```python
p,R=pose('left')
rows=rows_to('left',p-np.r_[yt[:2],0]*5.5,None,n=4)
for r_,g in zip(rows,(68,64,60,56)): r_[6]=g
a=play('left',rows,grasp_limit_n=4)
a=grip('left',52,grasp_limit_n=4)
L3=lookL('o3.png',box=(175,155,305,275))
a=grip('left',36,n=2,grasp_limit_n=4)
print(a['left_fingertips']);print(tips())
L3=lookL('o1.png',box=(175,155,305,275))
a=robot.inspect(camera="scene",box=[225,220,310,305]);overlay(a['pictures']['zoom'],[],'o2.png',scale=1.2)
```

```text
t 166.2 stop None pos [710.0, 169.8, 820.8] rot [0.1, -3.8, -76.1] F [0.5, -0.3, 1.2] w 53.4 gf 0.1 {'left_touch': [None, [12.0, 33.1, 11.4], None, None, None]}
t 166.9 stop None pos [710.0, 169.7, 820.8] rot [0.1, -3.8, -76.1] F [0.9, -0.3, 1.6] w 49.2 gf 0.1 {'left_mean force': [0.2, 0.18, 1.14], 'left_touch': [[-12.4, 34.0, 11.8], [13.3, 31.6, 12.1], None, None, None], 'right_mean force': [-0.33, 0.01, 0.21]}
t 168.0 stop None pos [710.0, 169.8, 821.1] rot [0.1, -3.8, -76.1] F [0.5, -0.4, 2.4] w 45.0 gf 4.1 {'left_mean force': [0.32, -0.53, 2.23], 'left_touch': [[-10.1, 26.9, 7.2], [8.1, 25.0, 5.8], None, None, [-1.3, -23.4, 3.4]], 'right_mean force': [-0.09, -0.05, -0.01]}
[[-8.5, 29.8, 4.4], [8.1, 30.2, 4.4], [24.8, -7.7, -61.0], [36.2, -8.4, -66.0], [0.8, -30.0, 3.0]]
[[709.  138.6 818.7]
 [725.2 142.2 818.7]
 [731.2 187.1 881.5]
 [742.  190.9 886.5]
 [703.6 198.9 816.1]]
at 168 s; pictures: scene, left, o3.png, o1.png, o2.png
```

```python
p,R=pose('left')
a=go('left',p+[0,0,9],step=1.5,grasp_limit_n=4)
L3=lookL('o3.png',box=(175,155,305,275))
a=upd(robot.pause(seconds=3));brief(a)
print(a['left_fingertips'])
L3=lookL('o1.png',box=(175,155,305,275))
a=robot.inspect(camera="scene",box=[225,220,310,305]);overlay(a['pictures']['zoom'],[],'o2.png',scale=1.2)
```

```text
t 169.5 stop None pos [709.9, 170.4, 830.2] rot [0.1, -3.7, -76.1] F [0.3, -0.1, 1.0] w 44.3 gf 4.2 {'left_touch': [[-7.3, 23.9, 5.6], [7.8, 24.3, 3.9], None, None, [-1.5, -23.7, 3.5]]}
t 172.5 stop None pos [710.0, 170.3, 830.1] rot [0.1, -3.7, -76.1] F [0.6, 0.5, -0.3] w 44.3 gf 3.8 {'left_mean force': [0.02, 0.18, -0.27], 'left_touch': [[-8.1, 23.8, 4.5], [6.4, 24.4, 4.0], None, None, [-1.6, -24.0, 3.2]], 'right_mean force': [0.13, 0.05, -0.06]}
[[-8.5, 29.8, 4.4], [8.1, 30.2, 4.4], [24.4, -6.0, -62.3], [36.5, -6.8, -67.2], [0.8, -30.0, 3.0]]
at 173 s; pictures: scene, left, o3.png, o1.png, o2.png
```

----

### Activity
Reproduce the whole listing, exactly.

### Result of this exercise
```python
p,R=pose('left')
rows=rows_to('left',p-np.r_[yt[:2],0]*5.5,None,n=4)
for r_,g in zip(rows,(68,64,60,56)): r_[6]=g
a=play('left',rows,grasp_limit_n=4)
a=grip('left',52,grasp_limit_n=4)
L3=lookL('o3.png',box=(175,155,305,275))
a=grip('left',36,n=2,grasp_limit_n=4)
print(a['left_fingertips']);print(tips())
L3=lookL('o1.png',box=(175,155,305,275))
a=robot.inspect(camera="scene",box=[225,220,310,305]);overlay(a['pictures']['zoom'],[],'o2.png',scale=1.2)
```

```text
t 166.2 stop None pos [710.0, 169.8, 820.8] rot [0.1, -3.8, -76.1] F [0.5, -0.3, 1.2] w 53.4 gf 0.1 {'left_touch': [None, [12.0, 33.1, 11.4], None, None, None]}
t 166.9 stop None pos [710.0, 169.7, 820.8] rot [0.1, -3.8, -76.1] F [0.9, -0.3, 1.6] w 49.2 gf 0.1 {'left_mean force': [0.2, 0.18, 1.14], 'left_touch': [[-12.4, 34.0, 11.8], [13.3, 31.6, 12.1], None, None, None], 'right_mean force': [-0.33, 0.01, 0.21]}
t 168.0 stop None pos [710.0, 169.8, 821.1] rot [0.1, -3.8, -76.1] F [0.5, -0.4, 2.4] w 45.0 gf 4.1 {'left_mean force': [0.32, -0.53, 2.23], 'left_touch': [[-10.1, 26.9, 7.2], [8.1, 25.0, 5.8], None, None, [-1.3, -23.4, 3.4]], 'right_mean force': [-0.09, -0.05, -0.01]}
[[-8.5, 29.8, 4.4], [8.1, 30.2, 4.4], [24.8, -7.7, -61.0], [36.2, -8.4, -66.0], [0.8, -30.0, 3.0]]
[[709.  138.6 818.7]
 [725.2 142.2 818.7]
 [731.2 187.1 881.5]
 [742.  190.9 886.5]
 [703.6 198.9 816.1]]
at 168 s; pictures: scene, left, o3.png, o1.png, o2.png
```

```python
p,R=pose('left')
a=go('left',p+[0,0,9],step=1.5,grasp_limit_n=4)
L3=lookL('o3.png',box=(175,155,305,275))
a=upd(robot.pause(seconds=3));brief(a)
print(a['left_fingertips'])
L3=lookL('o1.png',box=(175,155,305,275))
a=robot.inspect(camera="scene",box=[225,220,310,305]);overlay(a['pictures']['zoom'],[],'o2.png',scale=1.2)
```

```text
t 169.5 stop None pos [709.9, 170.4, 830.2] rot [0.1, -3.7, -76.1] F [0.3, -0.1, 1.0] w 44.3 gf 4.2 {'left_touch': [[-7.3, 23.9, 5.6], [7.8, 24.3, 3.9], None, None, [-1.5, -23.7, 3.5]]}
t 172.5 stop None pos [710.0, 170.3, 830.1] rot [0.1, -3.7, -76.1] F [0.6, 0.5, -0.3] w 44.3 gf 3.8 {'left_mean force': [0.02, 0.18, -0.27], 'left_touch': [[-8.1, 23.8, 4.5], [6.4, 24.4, 4.0], None, None, [-1.6, -24.0, 3.2]], 'right_mean force': [0.13, 0.05, -0.06]}
[[-8.5, 29.8, 4.4], [8.1, 30.2, 4.4], [24.4, -6.0, -62.3], [36.5, -6.8, -67.2], [0.8, -30.0, 3.0]]
at 173 s; pictures: scene, left, o3.png, o1.png, o2.png
```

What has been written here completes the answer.